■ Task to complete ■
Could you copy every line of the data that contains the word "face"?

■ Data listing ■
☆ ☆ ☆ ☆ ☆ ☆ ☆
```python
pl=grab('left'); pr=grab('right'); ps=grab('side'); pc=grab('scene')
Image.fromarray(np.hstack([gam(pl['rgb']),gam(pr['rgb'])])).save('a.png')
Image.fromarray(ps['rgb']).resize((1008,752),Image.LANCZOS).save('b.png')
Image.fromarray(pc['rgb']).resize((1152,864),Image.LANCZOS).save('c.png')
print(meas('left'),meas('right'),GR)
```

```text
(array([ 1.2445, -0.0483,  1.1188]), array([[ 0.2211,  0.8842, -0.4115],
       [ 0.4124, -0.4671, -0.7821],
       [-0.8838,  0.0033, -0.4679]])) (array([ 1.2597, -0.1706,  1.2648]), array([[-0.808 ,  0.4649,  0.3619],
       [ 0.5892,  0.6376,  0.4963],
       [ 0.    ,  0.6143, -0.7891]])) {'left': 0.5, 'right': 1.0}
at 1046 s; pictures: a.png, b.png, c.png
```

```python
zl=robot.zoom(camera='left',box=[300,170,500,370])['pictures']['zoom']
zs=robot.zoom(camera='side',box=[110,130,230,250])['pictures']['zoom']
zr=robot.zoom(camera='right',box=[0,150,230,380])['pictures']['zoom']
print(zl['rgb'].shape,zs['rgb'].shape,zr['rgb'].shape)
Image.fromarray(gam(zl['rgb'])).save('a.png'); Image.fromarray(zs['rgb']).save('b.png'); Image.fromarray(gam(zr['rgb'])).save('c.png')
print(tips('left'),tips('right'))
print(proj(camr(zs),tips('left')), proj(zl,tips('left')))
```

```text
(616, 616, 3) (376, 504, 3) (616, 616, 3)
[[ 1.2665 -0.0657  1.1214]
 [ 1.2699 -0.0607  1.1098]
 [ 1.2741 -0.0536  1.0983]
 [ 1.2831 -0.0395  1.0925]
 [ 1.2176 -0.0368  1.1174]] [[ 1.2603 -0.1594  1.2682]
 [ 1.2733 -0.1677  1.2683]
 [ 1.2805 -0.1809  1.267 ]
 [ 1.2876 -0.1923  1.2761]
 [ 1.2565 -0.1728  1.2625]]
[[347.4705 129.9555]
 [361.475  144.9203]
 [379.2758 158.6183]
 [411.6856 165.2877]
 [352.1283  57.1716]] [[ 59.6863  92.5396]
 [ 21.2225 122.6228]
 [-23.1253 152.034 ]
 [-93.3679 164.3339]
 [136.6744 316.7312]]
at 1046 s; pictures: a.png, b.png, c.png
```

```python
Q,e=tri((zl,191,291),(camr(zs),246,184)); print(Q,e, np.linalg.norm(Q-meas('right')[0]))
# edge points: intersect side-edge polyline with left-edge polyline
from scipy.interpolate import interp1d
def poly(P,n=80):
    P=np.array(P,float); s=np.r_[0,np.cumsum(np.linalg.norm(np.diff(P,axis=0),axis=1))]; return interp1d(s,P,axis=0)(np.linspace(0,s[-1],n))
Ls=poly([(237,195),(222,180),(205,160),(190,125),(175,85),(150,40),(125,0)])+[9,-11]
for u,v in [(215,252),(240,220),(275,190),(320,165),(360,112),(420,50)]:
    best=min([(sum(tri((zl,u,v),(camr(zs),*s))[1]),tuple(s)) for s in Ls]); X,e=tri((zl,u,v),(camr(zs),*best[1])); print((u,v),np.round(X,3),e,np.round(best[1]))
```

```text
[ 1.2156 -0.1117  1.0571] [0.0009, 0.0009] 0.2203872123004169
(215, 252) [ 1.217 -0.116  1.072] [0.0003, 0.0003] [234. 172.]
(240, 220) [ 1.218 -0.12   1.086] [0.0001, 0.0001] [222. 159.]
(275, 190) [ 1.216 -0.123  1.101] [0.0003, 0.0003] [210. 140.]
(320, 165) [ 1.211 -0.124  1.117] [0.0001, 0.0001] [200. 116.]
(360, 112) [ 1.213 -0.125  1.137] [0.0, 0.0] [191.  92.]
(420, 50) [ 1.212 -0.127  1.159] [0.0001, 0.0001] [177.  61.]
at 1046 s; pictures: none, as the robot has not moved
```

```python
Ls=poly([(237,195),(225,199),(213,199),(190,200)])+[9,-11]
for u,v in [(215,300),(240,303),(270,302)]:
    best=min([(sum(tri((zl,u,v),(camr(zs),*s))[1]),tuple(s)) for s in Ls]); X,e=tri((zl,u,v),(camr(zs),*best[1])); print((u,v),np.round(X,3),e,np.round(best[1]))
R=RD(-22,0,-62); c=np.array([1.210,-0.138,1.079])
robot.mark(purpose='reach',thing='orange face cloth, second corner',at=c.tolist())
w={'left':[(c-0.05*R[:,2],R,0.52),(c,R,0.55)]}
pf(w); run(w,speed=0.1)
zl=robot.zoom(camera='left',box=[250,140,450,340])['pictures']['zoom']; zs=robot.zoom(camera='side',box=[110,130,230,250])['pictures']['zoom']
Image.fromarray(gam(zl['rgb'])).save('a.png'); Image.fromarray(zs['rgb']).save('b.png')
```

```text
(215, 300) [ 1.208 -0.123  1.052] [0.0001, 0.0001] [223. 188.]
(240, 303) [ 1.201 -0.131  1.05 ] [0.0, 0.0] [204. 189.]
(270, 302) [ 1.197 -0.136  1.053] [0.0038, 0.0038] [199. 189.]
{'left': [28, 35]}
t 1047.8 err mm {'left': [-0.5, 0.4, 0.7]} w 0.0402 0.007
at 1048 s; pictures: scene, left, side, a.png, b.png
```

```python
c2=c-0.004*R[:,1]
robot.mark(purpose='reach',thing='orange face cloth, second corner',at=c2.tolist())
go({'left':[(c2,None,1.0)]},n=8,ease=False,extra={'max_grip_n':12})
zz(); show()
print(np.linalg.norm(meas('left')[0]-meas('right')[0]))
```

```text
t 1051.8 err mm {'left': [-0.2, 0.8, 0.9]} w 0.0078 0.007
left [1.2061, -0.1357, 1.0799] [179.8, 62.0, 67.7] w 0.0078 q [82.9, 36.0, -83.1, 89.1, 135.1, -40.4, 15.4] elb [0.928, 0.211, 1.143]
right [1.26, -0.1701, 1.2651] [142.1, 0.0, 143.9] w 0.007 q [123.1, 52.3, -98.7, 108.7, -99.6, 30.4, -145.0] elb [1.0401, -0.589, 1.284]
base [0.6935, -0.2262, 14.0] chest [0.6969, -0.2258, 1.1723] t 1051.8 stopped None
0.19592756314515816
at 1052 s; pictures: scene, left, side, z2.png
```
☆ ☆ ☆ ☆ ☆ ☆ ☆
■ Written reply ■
robot.mark(purpose='reach',thing='orange face cloth, second corner',at=c.tolist())
robot.mark(purpose='reach',thing='orange face cloth, second corner',at=c2.tolist())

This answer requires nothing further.